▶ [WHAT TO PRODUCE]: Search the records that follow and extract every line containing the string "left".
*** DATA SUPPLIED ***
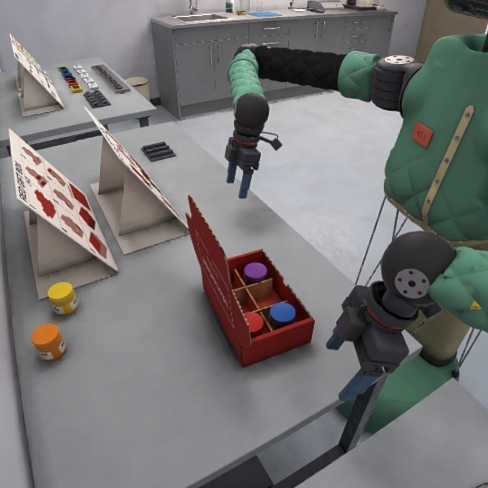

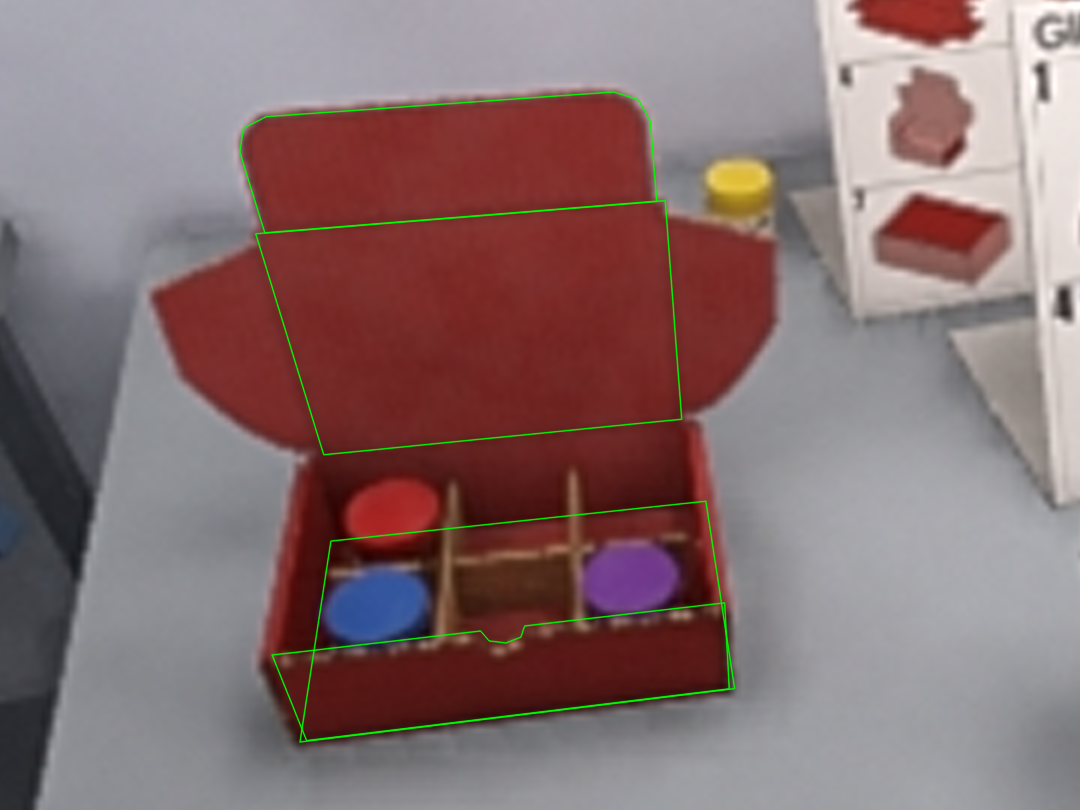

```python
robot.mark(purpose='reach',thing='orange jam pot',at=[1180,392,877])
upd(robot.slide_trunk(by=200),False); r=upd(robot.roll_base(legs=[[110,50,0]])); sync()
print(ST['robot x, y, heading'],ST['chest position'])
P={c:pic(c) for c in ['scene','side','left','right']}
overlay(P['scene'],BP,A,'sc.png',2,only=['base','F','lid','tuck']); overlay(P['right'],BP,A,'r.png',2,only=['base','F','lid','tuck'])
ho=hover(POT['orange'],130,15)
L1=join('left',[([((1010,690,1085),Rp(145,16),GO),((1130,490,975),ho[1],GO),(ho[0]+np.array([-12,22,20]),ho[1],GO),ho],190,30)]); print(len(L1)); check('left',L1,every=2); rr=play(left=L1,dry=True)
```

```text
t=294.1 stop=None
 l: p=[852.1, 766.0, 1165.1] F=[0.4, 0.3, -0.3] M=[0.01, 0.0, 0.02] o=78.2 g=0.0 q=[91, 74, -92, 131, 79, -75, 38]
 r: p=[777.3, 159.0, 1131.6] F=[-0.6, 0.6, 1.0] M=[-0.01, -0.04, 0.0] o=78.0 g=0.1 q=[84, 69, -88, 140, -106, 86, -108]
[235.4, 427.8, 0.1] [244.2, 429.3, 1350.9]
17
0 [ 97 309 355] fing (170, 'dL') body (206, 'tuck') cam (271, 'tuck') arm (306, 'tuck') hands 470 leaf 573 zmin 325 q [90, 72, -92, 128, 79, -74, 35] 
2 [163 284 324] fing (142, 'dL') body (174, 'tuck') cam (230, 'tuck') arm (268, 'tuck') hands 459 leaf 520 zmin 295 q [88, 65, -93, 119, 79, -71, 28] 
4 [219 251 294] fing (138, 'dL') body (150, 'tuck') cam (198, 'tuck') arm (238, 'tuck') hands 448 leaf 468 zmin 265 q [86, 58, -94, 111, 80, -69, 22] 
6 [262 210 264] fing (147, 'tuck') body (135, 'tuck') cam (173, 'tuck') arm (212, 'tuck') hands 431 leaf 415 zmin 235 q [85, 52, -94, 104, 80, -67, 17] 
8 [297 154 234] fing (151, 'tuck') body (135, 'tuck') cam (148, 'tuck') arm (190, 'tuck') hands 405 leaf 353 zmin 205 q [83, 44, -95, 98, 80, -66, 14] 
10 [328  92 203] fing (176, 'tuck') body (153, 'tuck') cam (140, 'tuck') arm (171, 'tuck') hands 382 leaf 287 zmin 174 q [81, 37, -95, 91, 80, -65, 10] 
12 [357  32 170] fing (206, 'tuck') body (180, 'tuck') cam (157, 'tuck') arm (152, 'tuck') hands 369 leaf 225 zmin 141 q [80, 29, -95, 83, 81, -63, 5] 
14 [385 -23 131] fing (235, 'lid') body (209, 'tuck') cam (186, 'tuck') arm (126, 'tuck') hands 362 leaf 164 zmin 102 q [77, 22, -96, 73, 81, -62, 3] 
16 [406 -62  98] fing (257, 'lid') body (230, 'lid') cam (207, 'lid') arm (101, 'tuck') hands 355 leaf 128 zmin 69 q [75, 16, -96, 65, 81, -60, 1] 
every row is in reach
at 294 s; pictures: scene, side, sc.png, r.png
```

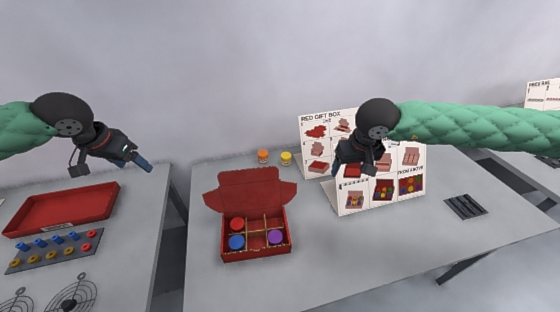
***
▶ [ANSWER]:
P={c:pic(c) for c in ['scene','side','left','right']}
L1=join('left',[([((1010,690,1085),Rp(145,16),GO),((1130,490,975),ho[1],GO),(ho[0]+np.array([-12,22,20]),ho[1],GO),ho],190,30)]); print(len(L1)); check('left',L1,every=2); rr=play(left=L1,dry=True)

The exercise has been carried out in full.